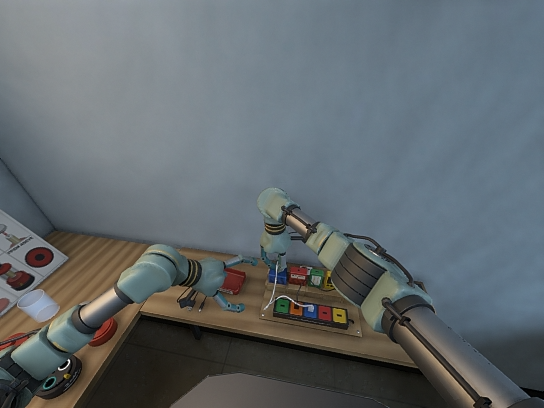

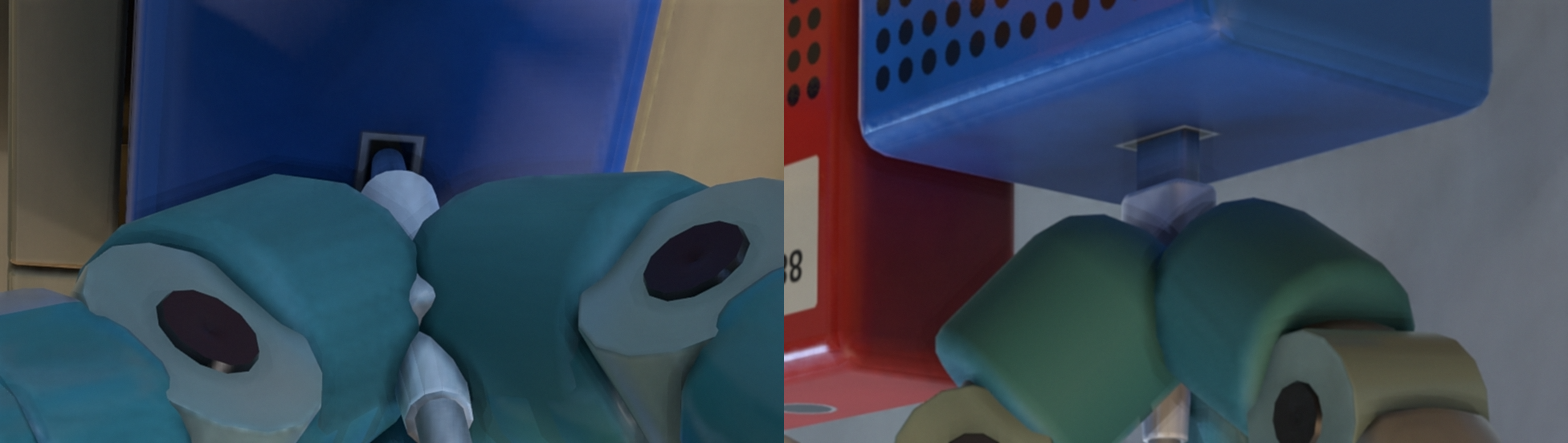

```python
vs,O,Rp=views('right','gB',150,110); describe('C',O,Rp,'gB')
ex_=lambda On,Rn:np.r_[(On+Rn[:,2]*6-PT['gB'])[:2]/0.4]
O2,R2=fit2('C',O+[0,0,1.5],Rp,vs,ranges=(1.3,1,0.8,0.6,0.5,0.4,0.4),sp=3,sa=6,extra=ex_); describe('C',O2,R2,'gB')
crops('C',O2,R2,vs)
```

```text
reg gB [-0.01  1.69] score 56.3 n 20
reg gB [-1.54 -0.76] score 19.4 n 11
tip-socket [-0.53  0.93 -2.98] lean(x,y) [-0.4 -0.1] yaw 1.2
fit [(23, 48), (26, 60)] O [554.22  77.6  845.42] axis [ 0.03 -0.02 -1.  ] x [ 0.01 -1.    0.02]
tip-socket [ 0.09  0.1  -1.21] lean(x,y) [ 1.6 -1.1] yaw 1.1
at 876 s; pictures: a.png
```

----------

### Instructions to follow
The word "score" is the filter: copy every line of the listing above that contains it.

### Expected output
reg gB [-0.01  1.69] score 56.3 n 20
reg gB [-1.54 -0.76] score 19.4 n 11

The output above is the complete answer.